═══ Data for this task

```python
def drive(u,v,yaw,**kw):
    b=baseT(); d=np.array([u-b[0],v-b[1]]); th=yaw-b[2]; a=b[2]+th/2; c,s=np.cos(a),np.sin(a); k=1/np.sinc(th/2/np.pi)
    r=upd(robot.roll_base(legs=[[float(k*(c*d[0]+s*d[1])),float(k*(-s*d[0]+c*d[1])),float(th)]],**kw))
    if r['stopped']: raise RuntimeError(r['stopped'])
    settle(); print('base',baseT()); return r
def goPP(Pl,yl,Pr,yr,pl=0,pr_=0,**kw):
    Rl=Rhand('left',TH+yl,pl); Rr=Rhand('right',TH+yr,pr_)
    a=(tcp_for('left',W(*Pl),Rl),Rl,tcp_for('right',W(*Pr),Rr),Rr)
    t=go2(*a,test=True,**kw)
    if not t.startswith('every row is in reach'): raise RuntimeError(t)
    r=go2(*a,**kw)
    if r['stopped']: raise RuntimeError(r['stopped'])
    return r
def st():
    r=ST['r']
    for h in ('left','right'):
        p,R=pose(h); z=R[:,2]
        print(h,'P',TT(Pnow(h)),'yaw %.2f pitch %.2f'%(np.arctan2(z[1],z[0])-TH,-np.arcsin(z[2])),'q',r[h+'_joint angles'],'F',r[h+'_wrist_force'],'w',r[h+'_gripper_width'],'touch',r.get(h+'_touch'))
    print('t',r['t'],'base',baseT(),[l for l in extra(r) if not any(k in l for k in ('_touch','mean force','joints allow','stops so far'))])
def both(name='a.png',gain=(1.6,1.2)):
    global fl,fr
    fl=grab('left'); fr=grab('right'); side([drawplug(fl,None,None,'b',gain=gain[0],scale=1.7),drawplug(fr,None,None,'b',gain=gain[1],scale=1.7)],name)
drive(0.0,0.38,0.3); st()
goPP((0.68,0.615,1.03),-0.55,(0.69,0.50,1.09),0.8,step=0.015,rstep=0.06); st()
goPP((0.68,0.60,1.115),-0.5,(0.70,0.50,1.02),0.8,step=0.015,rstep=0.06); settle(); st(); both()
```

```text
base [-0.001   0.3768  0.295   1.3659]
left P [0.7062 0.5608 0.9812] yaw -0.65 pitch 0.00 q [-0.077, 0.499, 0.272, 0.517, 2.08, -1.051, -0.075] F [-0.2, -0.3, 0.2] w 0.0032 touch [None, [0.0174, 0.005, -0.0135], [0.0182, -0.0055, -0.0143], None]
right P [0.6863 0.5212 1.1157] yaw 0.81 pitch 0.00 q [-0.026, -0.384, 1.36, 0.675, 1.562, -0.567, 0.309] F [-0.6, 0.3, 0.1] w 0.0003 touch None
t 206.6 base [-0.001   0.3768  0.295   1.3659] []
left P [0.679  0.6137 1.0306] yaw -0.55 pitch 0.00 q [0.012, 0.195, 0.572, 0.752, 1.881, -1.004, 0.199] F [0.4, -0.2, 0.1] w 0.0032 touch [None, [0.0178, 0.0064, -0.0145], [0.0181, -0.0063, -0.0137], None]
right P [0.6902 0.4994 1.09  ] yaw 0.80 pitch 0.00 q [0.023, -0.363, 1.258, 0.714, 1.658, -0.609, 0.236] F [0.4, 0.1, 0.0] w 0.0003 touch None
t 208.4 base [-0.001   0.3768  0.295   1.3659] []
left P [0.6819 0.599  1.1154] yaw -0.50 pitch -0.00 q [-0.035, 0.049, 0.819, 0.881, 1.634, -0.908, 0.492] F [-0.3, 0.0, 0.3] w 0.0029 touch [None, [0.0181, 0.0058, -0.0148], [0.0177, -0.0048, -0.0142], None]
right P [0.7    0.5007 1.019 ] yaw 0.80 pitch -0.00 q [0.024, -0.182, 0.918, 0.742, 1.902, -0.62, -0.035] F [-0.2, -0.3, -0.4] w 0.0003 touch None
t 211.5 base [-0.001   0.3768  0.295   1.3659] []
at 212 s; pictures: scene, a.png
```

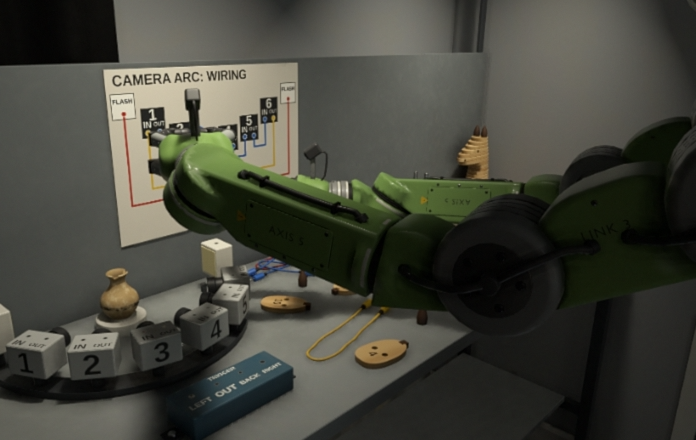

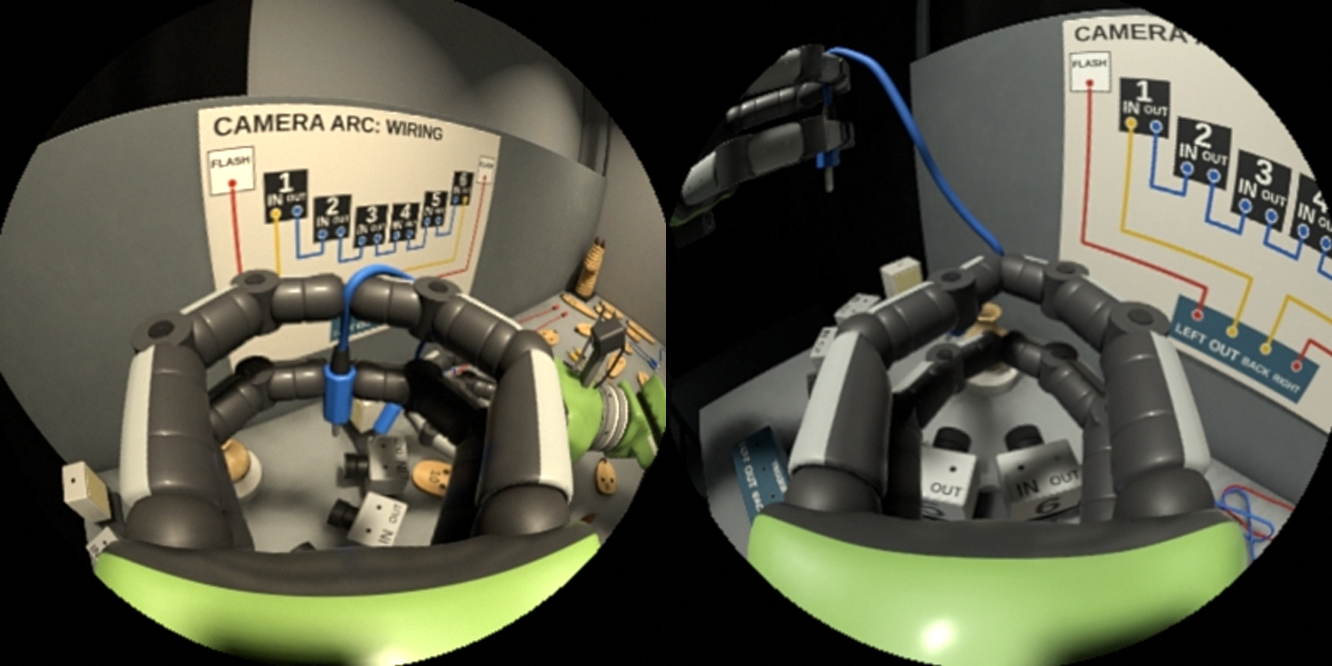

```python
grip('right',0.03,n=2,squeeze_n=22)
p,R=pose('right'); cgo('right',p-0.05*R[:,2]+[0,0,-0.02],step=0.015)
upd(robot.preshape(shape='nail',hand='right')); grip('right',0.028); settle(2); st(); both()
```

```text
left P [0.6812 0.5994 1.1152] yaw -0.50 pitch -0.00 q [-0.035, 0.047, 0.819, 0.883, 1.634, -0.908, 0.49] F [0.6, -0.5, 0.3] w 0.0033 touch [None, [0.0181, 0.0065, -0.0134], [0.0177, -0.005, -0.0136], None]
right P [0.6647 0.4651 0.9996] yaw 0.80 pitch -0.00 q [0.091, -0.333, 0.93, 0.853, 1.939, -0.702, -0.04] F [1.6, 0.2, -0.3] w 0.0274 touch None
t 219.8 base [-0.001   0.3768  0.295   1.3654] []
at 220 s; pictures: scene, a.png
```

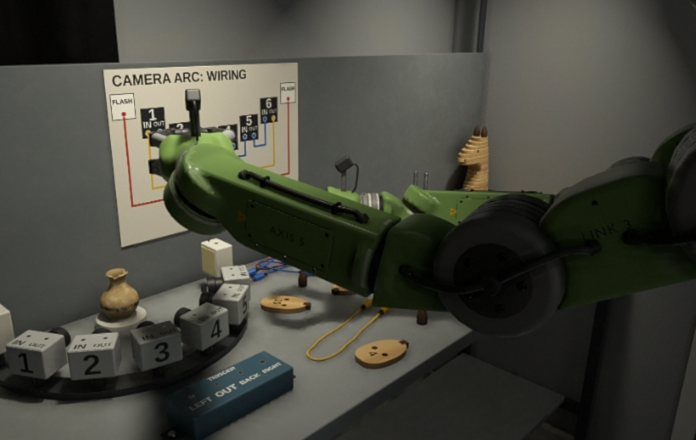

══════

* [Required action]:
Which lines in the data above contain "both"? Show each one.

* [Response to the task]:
def both(name='a.png',gain=(1.6,1.2)):
goPP((0.68,0.60,1.115),-0.5,(0.70,0.50,1.02),0.8,step=0.015,rstep=0.06); settle(); st(); both()
upd(robot.preshape(shape='nail',hand='right')); grip('right',0.028); settle(2); st(); both()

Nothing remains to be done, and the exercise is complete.